Dopo gli incentivi, i ristori e i sostegni arrivano le ispezioni. I miliardi che si sono riversati su aziende e lavoratori autonomi, infatti, possono aver attirato l’interesse anche di imprenditori senza scrupoli, pronti ad approfittare dell’occasione. Almeno è questo il sospetto che è venuto all’Ispettorato nazionale del lavoro (Inl) che ha messo a punto anche per quest’anno un piano straordinario di controlli sulle «misure a sostegno del reddito»: appunto gli aiuti a favore di aziende e lavoratori, che da più di un anno sono targati solo e soltanto «Covid». L’obiettivo è stanare i comportamenti illeciti, con controlli mirati, che per lo più dovrebbero venire effettuati entro il primo semestre dell’anno. In realtà è assai abbondante il fiume di denaro che è passato dalle casse pubbliche, mediante l’Inps, nelle casse delle aziende o direttamente nelle tasche dei lavoratori. L’ultimo monitoraggio, proprio dell’Inps, effettuato al 31 marzo, registra 4.264.828 domande di cui autorizzate 3.853.698 e respinte 342.433, interessando più di 3,7 milioni di lavoratori. I lavoratori che, sempre per Covid, hanno ricevuto invece anticipi di cassa integrazione direttamente dalle aziende (le quali li hanno recuperati o li stanno recuperando attraverso la compensazione sui versamenti contributivi periodicamente dovuti) sono oggi oltre 3,5 milioni: dunque in totale 7,2 milioni di lavoratori hanno staccato un assegno da parte dello Stato. In questo contesto di grandi numeri (e risorse), ha ragionato l’Inl, è possibile che si nascondano anche soggetti approfittatori. Per esempio, lavorando in nero per raddoppiare gli introiti: quelli da lavoro e quelli pubblici di sostegno. Per il Documento di programmazione delle ispezioni dell’Inl, la possibilità che ciò sia vero è molto alta nelle aziende che hanno trasformato o hanno riqualificato rapporti di lavoro in periodi immediatamente precedenti le richieste di cassa integrazione nelle varie forme; così pure nelle aziende che hanno fatto domanda d’iscrizione o di ripresa d’attività o di modifiche dell’inquadramento con effetto retroattivo, in periodi immediatamente precedenti le richieste di cig. Ed è proprio in queste aziende che gli ispettori si apprestano a bussare per verificare sul campo l’effettiva necessità degli ammortizzatori sociali.

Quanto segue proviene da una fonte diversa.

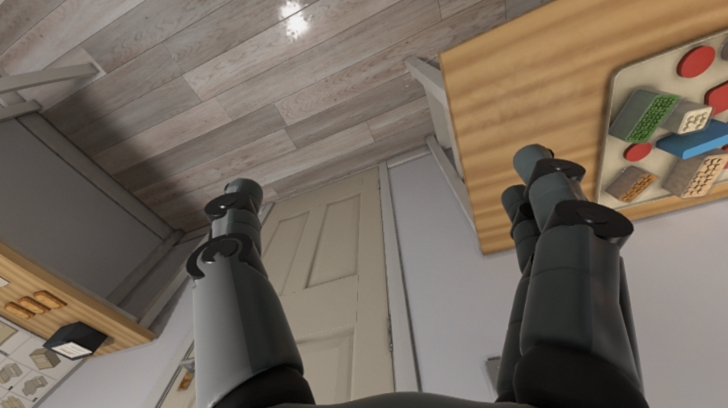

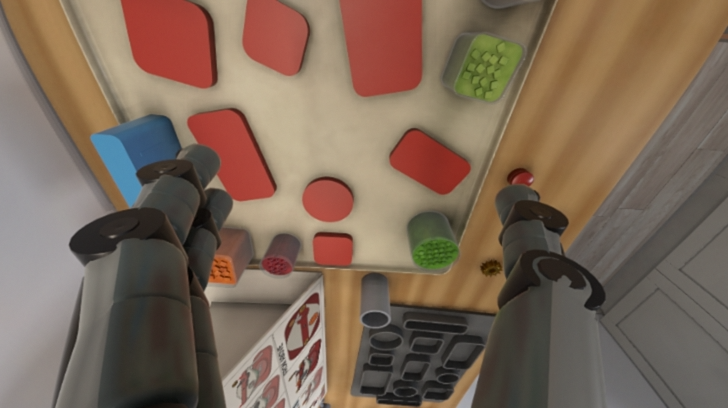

Anche in materia fiscale non si scherza. La percezione di contributi a fondo perduto non dovuti comporta infatti l’applicazione del reato previsto dall’articolo 316 ter del codice penale che, per somme superiori a 4 mila euro, prevede addirittura la reclusione da sei mesi a tre anni, oltre alla confisca, oltre a sanzioni pecuniarie che possono arrivare fino a un milione di euro.

La speranza è che questa volta i soliti furbetti non la passino liscia.